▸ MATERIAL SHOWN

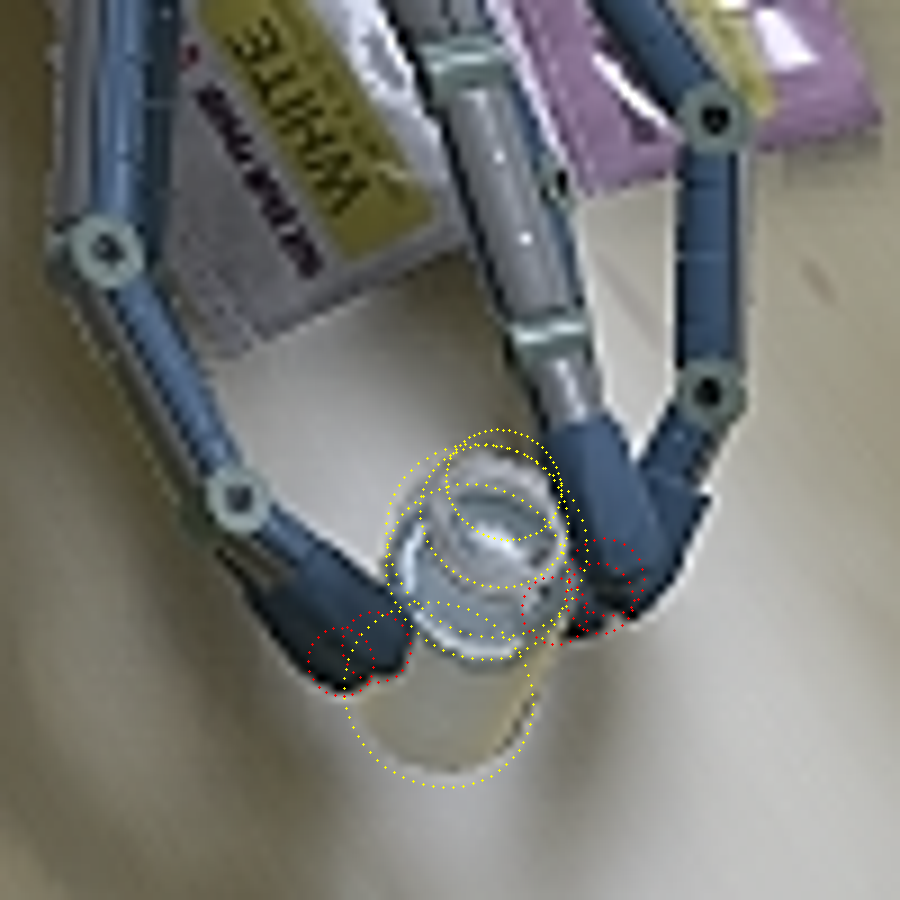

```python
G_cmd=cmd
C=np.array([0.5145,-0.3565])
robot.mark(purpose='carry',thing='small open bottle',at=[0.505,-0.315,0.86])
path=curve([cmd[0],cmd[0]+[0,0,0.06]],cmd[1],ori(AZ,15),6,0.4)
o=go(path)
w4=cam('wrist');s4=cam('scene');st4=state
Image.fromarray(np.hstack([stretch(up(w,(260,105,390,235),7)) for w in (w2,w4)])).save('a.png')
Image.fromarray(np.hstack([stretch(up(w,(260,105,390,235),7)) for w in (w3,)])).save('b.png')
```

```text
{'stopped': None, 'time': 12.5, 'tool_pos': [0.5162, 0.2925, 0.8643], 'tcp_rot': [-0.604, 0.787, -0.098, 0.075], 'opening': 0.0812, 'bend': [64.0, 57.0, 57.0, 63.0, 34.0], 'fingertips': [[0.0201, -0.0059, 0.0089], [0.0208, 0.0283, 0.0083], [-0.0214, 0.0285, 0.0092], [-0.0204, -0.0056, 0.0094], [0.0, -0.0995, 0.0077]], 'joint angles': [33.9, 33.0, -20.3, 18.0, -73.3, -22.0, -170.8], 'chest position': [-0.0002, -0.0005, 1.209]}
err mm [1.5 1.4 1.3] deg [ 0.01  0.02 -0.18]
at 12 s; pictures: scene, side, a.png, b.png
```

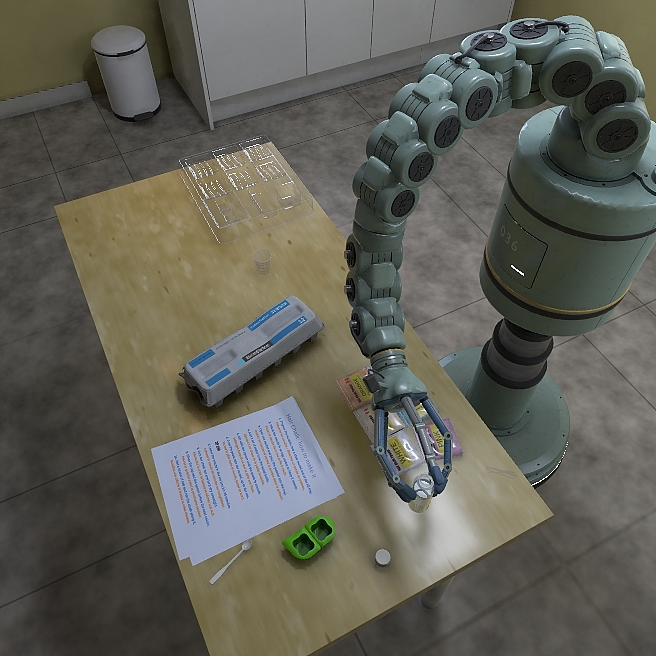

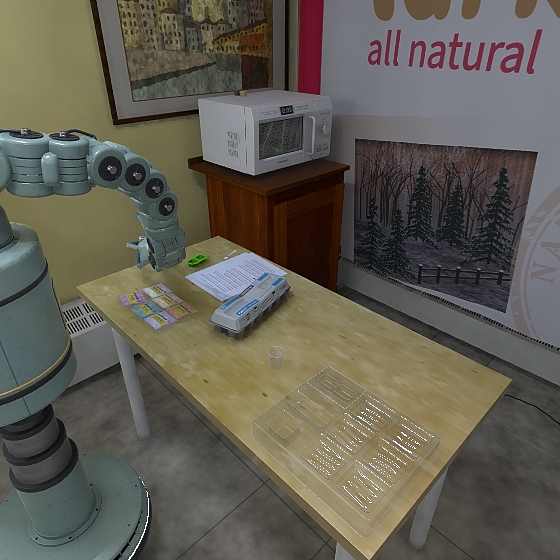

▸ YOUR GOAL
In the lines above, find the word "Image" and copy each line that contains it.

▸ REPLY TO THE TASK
Image.fromarray(np.hstack([stretch(up(w,(260,105,390,235),7)) for w in (w2,w4)])).save('a.png')
Image.fromarray(np.hstack([stretch(up(w,(260,105,390,235),7)) for w in (w3,)])).save('b.png')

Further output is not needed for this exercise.